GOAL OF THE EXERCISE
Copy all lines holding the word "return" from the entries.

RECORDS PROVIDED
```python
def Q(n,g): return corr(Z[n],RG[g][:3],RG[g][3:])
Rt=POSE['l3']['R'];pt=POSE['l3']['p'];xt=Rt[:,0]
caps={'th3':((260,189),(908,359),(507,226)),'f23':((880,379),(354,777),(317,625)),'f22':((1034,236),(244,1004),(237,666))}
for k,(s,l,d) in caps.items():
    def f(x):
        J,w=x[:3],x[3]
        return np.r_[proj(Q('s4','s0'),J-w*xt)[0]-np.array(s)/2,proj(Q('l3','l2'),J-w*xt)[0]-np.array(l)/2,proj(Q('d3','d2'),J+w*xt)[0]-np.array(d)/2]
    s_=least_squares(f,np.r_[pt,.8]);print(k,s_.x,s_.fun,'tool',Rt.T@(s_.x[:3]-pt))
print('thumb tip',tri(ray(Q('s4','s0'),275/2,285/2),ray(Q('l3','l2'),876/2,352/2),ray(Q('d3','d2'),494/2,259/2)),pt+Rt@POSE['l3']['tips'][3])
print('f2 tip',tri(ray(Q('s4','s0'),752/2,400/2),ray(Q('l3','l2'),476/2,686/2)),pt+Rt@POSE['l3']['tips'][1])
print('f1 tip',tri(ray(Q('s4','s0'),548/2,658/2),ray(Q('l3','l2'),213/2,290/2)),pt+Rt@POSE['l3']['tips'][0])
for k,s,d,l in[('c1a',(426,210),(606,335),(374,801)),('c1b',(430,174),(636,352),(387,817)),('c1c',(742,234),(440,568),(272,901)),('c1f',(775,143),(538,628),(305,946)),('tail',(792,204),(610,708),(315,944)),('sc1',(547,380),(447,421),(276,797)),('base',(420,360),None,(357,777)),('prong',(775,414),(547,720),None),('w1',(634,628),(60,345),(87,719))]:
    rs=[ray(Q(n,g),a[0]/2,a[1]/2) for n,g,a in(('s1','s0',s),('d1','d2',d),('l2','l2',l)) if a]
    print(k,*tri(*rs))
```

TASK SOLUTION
def Q(n,g): return corr(Z[n],RG[g][:3],RG[g][3:])
        return np.r_[proj(Q('s4','s0'),J-w*xt)[0]-np.array(s)/2,proj(Q('l3','l2'),J-w*xt)[0]-np.array(l)/2,proj(Q('d3','d2'),J+w*xt)[0]-np.array(d)/2]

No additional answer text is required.